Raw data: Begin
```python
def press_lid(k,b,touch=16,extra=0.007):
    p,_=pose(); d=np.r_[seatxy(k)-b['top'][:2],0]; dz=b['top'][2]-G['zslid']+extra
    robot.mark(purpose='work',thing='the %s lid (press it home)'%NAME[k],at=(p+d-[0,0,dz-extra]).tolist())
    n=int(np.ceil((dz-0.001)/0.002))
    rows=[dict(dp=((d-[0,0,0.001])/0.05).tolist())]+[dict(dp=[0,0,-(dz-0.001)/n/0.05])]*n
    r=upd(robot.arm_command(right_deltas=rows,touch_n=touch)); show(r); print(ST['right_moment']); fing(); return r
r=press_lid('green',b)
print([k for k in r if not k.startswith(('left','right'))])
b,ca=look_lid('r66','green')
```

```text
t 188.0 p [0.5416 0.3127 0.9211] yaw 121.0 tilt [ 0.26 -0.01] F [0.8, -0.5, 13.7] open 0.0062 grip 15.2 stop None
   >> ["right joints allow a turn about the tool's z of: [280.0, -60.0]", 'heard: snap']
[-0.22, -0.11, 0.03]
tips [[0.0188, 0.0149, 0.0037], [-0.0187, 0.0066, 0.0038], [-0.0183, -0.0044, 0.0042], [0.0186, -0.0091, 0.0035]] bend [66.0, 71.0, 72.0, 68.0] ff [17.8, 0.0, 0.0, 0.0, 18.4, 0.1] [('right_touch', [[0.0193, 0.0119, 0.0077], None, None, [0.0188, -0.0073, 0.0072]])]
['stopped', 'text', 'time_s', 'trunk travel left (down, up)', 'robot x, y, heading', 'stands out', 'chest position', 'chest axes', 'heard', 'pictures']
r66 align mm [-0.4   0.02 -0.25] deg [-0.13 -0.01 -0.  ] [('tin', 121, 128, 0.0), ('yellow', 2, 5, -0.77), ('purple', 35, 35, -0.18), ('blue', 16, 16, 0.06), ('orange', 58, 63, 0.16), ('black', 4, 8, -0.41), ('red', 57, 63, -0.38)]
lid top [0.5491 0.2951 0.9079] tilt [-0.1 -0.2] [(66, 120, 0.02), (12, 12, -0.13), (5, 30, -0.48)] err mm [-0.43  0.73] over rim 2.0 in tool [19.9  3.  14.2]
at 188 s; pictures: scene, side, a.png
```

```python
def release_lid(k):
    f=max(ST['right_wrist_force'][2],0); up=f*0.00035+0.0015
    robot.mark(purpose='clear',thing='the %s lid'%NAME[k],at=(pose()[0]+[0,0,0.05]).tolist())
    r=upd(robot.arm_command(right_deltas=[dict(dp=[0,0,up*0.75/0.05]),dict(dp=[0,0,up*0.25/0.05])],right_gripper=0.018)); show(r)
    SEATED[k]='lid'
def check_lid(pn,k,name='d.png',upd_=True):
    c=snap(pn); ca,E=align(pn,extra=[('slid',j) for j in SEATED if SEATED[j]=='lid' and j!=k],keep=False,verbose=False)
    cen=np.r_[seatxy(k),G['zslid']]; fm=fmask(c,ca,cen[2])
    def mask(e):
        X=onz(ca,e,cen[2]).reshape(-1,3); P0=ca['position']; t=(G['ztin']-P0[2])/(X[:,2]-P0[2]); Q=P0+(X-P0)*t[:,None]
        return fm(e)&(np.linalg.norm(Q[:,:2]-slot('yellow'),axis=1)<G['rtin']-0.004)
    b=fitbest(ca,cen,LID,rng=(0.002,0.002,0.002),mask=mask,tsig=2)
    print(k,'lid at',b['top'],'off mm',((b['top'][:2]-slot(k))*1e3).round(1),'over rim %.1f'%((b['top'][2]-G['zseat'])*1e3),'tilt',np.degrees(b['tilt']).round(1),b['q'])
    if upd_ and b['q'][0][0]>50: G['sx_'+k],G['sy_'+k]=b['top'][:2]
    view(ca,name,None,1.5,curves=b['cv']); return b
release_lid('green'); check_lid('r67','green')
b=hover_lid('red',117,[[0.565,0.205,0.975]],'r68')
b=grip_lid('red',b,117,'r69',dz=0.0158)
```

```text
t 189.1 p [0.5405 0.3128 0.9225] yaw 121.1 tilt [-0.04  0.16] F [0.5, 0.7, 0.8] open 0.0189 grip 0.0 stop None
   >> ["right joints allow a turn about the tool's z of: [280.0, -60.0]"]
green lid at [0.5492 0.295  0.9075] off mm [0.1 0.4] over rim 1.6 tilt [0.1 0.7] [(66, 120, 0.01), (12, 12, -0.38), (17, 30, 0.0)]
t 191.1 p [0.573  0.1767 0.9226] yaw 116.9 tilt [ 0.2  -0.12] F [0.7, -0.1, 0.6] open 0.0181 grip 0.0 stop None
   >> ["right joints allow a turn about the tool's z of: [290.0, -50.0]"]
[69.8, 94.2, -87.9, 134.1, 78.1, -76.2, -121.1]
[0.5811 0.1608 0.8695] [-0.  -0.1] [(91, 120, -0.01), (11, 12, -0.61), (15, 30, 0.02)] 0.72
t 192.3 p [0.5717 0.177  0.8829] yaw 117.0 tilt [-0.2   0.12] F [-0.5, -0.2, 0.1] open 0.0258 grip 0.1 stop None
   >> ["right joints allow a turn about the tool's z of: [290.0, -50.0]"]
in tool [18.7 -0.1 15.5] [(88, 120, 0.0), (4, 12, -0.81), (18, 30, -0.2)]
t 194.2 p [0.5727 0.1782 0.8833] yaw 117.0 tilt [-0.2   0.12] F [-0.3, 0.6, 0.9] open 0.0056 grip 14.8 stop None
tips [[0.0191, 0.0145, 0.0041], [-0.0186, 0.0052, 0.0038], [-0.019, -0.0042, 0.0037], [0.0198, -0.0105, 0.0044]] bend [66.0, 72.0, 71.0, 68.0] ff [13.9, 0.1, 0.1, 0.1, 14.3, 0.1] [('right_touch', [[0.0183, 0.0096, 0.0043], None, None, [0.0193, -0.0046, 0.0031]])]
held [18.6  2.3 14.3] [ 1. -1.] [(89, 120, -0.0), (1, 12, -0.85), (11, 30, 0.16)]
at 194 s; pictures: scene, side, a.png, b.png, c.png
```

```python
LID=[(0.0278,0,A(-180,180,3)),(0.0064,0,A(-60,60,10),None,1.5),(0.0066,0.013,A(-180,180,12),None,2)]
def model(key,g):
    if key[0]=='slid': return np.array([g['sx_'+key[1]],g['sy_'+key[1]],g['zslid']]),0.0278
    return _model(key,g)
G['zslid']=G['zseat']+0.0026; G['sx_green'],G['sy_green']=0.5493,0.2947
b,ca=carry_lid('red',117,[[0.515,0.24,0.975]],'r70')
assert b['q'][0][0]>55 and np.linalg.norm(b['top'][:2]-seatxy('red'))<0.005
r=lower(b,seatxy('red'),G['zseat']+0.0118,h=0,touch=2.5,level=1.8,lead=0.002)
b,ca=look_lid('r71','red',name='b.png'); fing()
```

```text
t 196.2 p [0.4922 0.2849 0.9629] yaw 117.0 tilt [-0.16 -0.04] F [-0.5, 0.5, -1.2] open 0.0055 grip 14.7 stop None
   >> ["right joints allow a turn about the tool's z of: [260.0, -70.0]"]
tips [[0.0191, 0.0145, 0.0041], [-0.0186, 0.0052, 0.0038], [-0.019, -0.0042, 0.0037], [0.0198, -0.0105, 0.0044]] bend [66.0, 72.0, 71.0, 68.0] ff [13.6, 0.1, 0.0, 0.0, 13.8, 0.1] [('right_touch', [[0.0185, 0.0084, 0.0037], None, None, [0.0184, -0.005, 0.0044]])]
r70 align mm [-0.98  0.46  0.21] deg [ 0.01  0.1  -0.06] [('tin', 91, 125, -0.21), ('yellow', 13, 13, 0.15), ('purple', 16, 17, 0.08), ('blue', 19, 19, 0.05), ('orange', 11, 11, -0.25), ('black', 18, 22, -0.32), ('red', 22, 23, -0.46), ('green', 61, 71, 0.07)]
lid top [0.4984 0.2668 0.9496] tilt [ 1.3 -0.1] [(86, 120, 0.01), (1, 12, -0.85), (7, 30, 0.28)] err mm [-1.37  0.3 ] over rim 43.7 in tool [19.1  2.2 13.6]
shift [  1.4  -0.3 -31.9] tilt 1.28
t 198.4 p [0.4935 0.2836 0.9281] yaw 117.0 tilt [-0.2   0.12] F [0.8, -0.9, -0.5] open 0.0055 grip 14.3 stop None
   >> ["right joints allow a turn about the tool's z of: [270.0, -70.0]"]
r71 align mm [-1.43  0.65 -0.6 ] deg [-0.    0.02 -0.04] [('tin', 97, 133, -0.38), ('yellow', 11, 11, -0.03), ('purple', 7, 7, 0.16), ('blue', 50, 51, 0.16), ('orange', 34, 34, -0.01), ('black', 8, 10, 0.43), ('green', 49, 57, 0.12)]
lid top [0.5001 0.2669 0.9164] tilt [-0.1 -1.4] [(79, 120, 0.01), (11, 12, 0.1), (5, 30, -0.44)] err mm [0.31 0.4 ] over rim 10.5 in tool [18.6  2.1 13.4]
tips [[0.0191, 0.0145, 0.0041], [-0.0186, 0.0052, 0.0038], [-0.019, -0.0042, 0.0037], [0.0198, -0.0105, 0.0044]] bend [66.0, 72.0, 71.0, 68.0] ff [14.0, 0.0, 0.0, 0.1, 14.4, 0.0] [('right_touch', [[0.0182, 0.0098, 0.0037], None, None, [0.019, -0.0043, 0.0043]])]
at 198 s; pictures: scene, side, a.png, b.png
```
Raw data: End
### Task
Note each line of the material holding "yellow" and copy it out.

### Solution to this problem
r66 align mm [-0.4   0.02 -0.25] deg [-0.13 -0.01 -0.  ] [('tin', 121, 128, 0.0), ('yellow', 2, 5, -0.77), ('purple', 35, 35, -0.18), ('blue', 16, 16, 0.06), ('orange', 58, 63, 0.16), ('black', 4, 8, -0.41), ('red', 57, 63, -0.38)]
        return fm(e)&(np.linalg.norm(Q[:,:2]-slot('yellow'),axis=1)<G['rtin']-0.004)
r70 align mm [-0.98  0.46  0.21] deg [ 0.01  0.1  -0.06] [('tin', 91, 125, -0.21), ('yellow', 13, 13, 0.15), ('purple', 16, 17, 0.08), ('blue', 19, 19, 0.05), ('orange', 11, 11, -0.25), ('black', 18, 22, -0.32), ('red', 22, 23, -0.46), ('green', 61, 71, 0.07)]
r71 align mm [-1.43  0.65 -0.6 ] deg [-0.    0.02 -0.04] [('tin', 97, 133, -0.38), ('yellow', 11, 11, -0.03), ('purple', 7, 7, 0.16), ('blue', 50, 51, 0.16), ('orange', 34, 34, -0.01), ('black', 8, 10, 0.43), ('green', 49, 57, 0.12)]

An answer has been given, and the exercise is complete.